After accounting for the blanking period, we found an even greater reduction in the incidence of bleeding-related admissions (RR = 0.27, 95% CI: 0.25–0.3; p < 0.001) (Figure 3).


The major findings of our study are:

  1. GIB is the most common cause of pre-LAAO hospitalization.

  2. After LAAO, there was a significant reduction in the incidence of bleeding and thrombosis-related admissions.

  3. After accounting for the blanking period, there was an even greater reduction in the incidence of bleeding-related admissions.

Both DOAC and LAAO are associated with reduction in hemorrhagic stroke in comparison to warfarin [14]. In contrast, the DOAC do not or only marginally reduce other major bleeding related to the GI tract, bladder, and skin [14]. GIB is seen in 5–15% of patients receiving long-term OAC and is the most commonly occurring major bleeding complication [3]. Moreover, in the ARISTOTLE trial, the history of GIB was associated with an increased risk of subsequent major GIB on anticoagulation [15]. In our cohort, at least 15% of patients experienced 1 or more bleeding-related hospitalization before LAAO, with GIB being the most common cause.

The incidence of ICH-related hospitalizations was also reduced after LAAO, as observed in the trials and registries evaluating Watchman [7]. Additionally, we found a greater reduction in the incidence of bleeding-related hospitalization after accounting for the blanking period of 2 months. Several trials are evaluating post-procedural antithrombotic regimens along the spectrum of OAC candidacy, including the ASAP-TOO trial, in which patients will not receive any OAC after the procedure [14]. This might potentially lead to a further decrease in post-LAAO bleeding events.

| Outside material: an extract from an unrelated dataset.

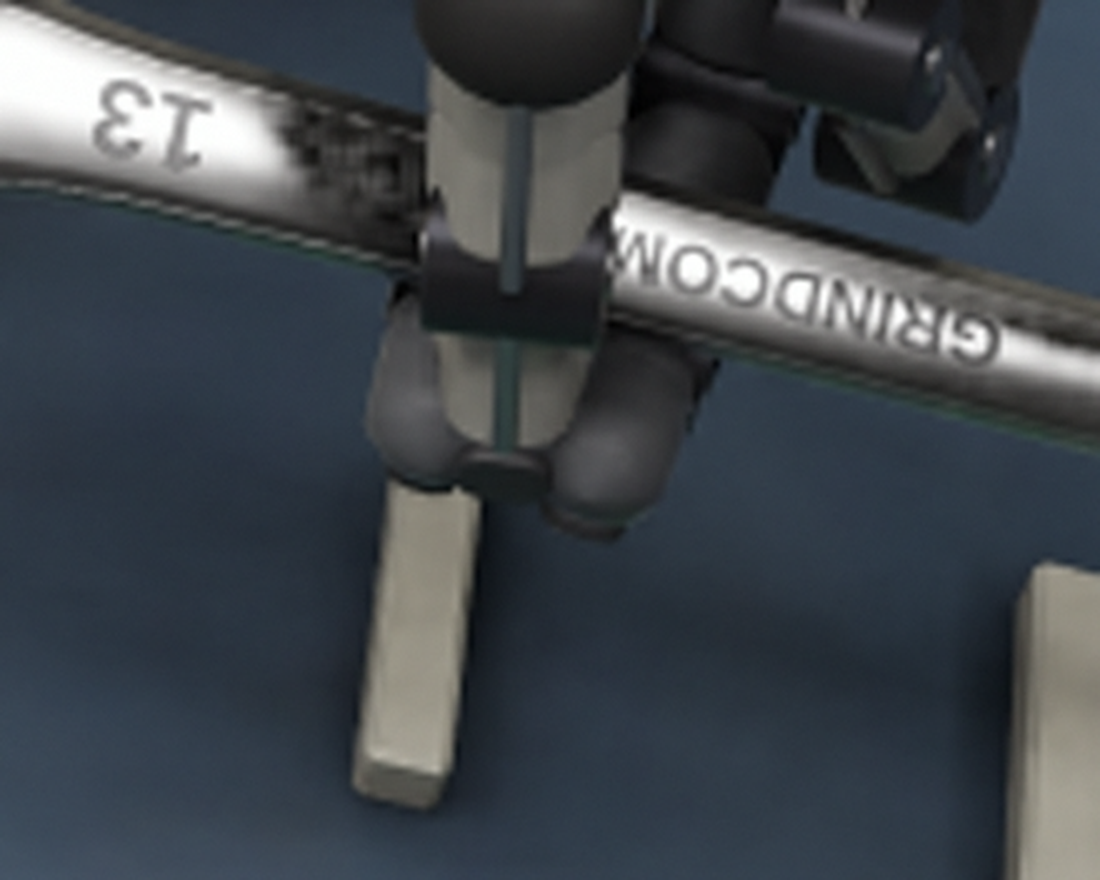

Similar to previous studies, we found a significant decrease in the incidence of ischemic stroke, with a concomitant reduction in bleeding events. In addition, we found that non-bleeding-related and non-thrombosis-related hospitalizations also decreased, which reassures that the benefit of LAAO in terms of bleeding-/thrombosis-related hospitalizations is not counterbalanced by complication-related hospitalizations.

NRD is an administrative database and is subject to possible miscoding for cause of hospitalization. Our study cannot account for patients who died out of hospital, and thus may underestimate the totality of the morbidity and mortality associated with transcatheter LAAO. All analyses are limited to one calendar year, and long-term outcomes could not be assessed, but our pre- and post-procedure windows of 6.5 and 5.5 months were long enough to capture substantial rates of hospitalization in this high-risk patient population. Finally, all patients in our study underwent transcatheter LAAO, and we therefore cannot assess the incidence of hospitalizations in medically managed patients in the absence of this procedure.

In conclusion, using a contemporary, nationally representative real-world dataset, we found that transcatheter LAAO is associated with a significant decrease in all-cause, bleeding-related and thrombosis-related hospitalizations. These findings lend support to the current use of transcatheter LAAO in clinical practice for patients with contraindications to OAC and/or at high risk of bleeding. Future studies are needed to evaluate the cost-effectiveness of LAAO.

Conflict of interest

The authors declare no conflict of interest.